The capacity of RcsB and RcsA to bind to a pmatA fragment derived from upstream of IHE 3034 matA and, as a control, to a pmatB fragment containing the matA-matB intergenic region (see Fig. 4A for an outline of the fragments) was tested in an electrophoretic mobility shift assay (EMSA). The assay was based on the RcsB_D56E substitution variant, in which the conserved aspartic acid residue of the phosphoreceiver domain is replaced by a glutamic acid residue, thus mimicking the phosphorylated, active form of the protein (18). The pmatA fragment is a target for binding by the activator MatA and the repressor H-NS (Lehti et al., submitted) and contains the putative RcsAB box at the 5′ end (Fig. 4A). The pmatA fragment was retarded by increasing amounts of RcsB_D56E, while only a weak shifting was seen with the fragment pmatB in the same assay (Fig. 4B). The wild-type RcsB protein displayed a weaker interaction with pmatA than did RcsB_D56E, as two to three times more protein was required for an equally efficient retardation, which is consistent with the fact that phosphorylated RcsB binds DNA more efficiently (15, 66). RcsA did not bind to pmatA, and the presence of equimolar amounts of RcsA and RcsB_D56E resulted in a shifting profile similar to that formed by RcsB_D56E alone, indicating that activated RcsB binds stably to the mat regulatory region without a stabilizing effect of RcsA. When DNA regions located on both sides of the box (fragments pmat2 and pmat4 [Fig. 4A]), and thus lacking the putative 14-bp RcsAB box, were tested as target sequences, RcsB_D56E showed only a weak DNA binding activity in the EMSA (Fig. 4C). In contrast, combining RcsB_D56E with a 330-bp pmat3 that harbors the rcsAB box at its center led to complete shifting of the free DNA at the low protein concentration of 100 nM, which is a considerably lower concentration than that required for the pmatA PCR product. Since RcsB can form a regulatory complex with different coregulators, GadE, TviA, and BglJ (7, 30, 68, 73), in addition to the ability to heterodimerize with RcsA, we combined RcsB_D56E with MBP-MatA in the EMSA. However, the binding affinity of RcsB_D56E for the mat promoter was not enhanced (data not shown).

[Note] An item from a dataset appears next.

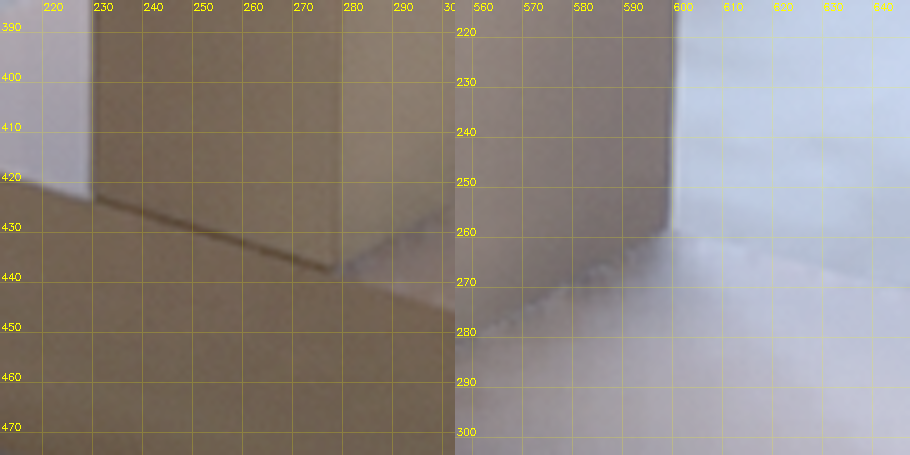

The effect on mat expression of the RcsAB box located upstream of the mat operon was next assessed. A chromosomal pAB-lacZ fusion carrying a nonfunctional RcsAB box mutated according to Venkatesh et al. (68) was constructed and inserted at the lac locus in wild-type IHE 3034-Sm. The results showed that no β-galactosidase expression occurred from the reporter carrying a mutated RcsAB box (Fig. 4D), indicating that in the bacterial cell, RcsB binds to the RcsAB box and thereby affects mat expression.

Conclusion.

E. coli is a minor species in the human microbiota as well as a human pathogen that also is able to persist and proliferate in water, sediment, and soil (23, 47, 58, 71). Alternation between host and environmental reservoirs exposes the bacterium to changing stress factors, and survival in different niches demands adaptation of gene expression. The involvement of the Rcs phosphorelay system in the proper development of biofilms is well established (8, 36). Here, we describe a novel member of the Rcs regulon, the common colonization factor Mat fimbria, and demonstrate that the RcsB regulator, but not RcsC and RcsD, is directly required for activation of mat expression, thus playing a pivotal role in biofilm formation by the meningitis-associated E. coli strain IHE 3034. The regulation of the conserved mat operon is apparently complex, and integration of RcsB in this network provides an additional control point and a possible route for incorporation of environmental cues. The RcsB and MatA regulators act jointly at the mat promoter to promote the biofilm mode of growth also via another regulatory network, namely, the flagellar cascade, by repressing the flhDC operon (15; 33). Thus, RcsB directly and indirectly contributes to flagellum-mediated motility, utilizing the RcsB-MatA-flhDC circuit. Cumulatively, the reciprocal regulation of adhesive Mat fimbriae and motility strengthens the role of the Rcs system in controlling sessile, adherent behavior in E. coli.